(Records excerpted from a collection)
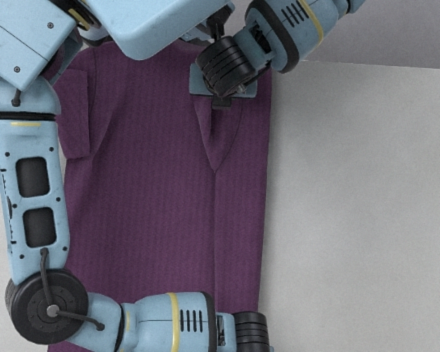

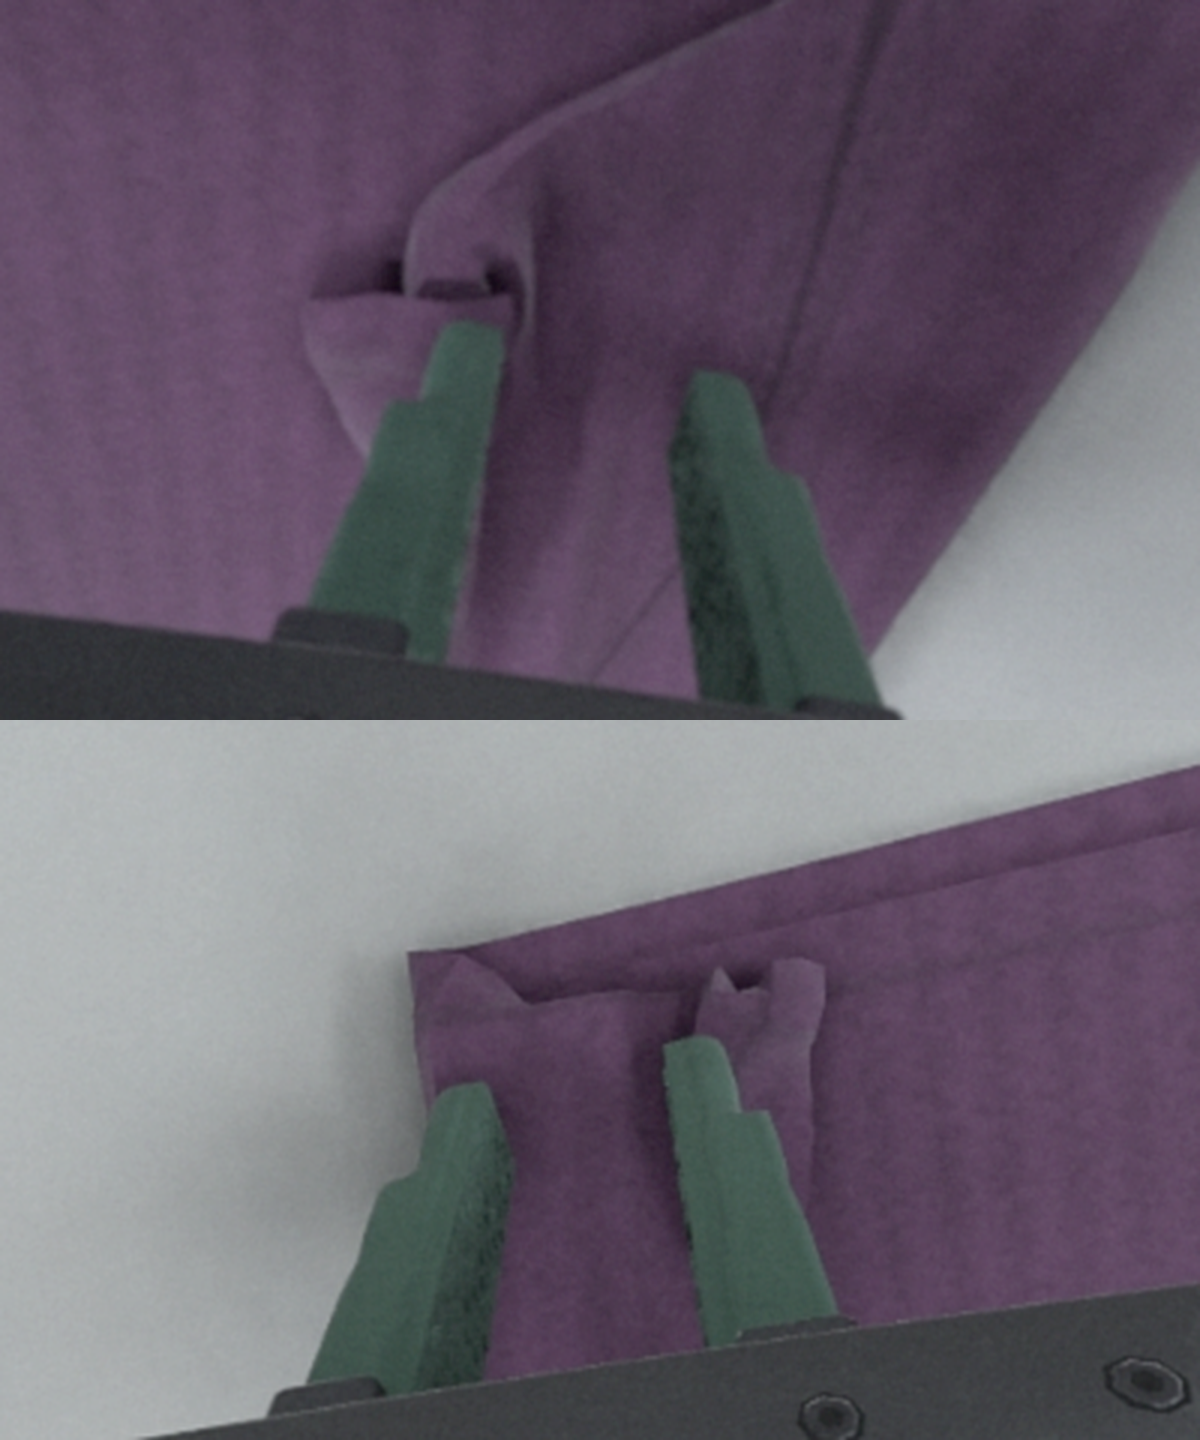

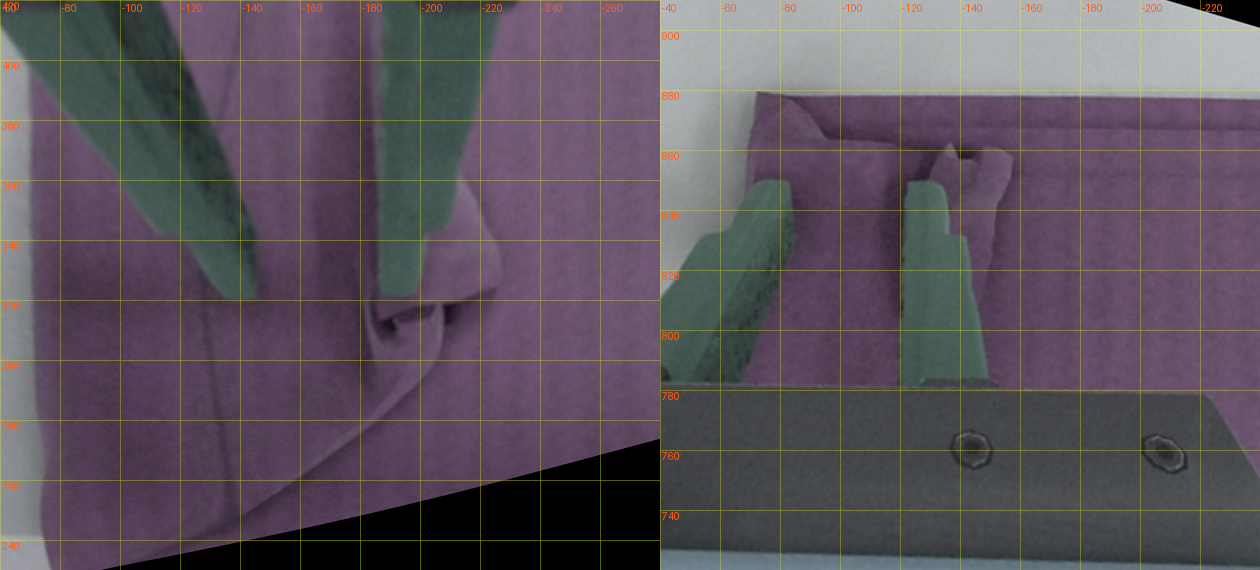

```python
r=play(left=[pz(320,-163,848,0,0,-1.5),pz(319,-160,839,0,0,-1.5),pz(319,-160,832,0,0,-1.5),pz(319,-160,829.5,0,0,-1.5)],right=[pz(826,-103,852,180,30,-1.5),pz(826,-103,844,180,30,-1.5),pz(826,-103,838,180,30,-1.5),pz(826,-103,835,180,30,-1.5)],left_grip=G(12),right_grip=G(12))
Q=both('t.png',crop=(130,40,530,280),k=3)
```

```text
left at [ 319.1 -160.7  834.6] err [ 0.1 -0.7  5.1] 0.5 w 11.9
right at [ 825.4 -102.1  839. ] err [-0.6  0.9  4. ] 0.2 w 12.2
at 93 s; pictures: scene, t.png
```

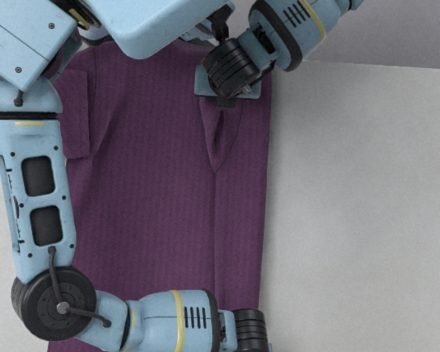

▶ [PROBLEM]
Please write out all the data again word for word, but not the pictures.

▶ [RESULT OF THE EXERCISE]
```python
r=play(left=[pz(320,-163,848,0,0,-1.5),pz(319,-160,839,0,0,-1.5),pz(319,-160,832,0,0,-1.5),pz(319,-160,829.5,0,0,-1.5)],right=[pz(826,-103,852,180,30,-1.5),pz(826,-103,844,180,30,-1.5),pz(826,-103,838,180,30,-1.5),pz(826,-103,835,180,30,-1.5)],left_grip=G(12),right_grip=G(12))
Q=both('t.png',crop=(130,40,530,280),k=3)
```

```text
left at [ 319.1 -160.7  834.6] err [ 0.1 -0.7  5.1] 0.5 w 11.9
right at [ 825.4 -102.1  839. ] err [-0.6  0.9  4. ] 0.2 w 12.2
at 93 s; pictures: scene, t.png
```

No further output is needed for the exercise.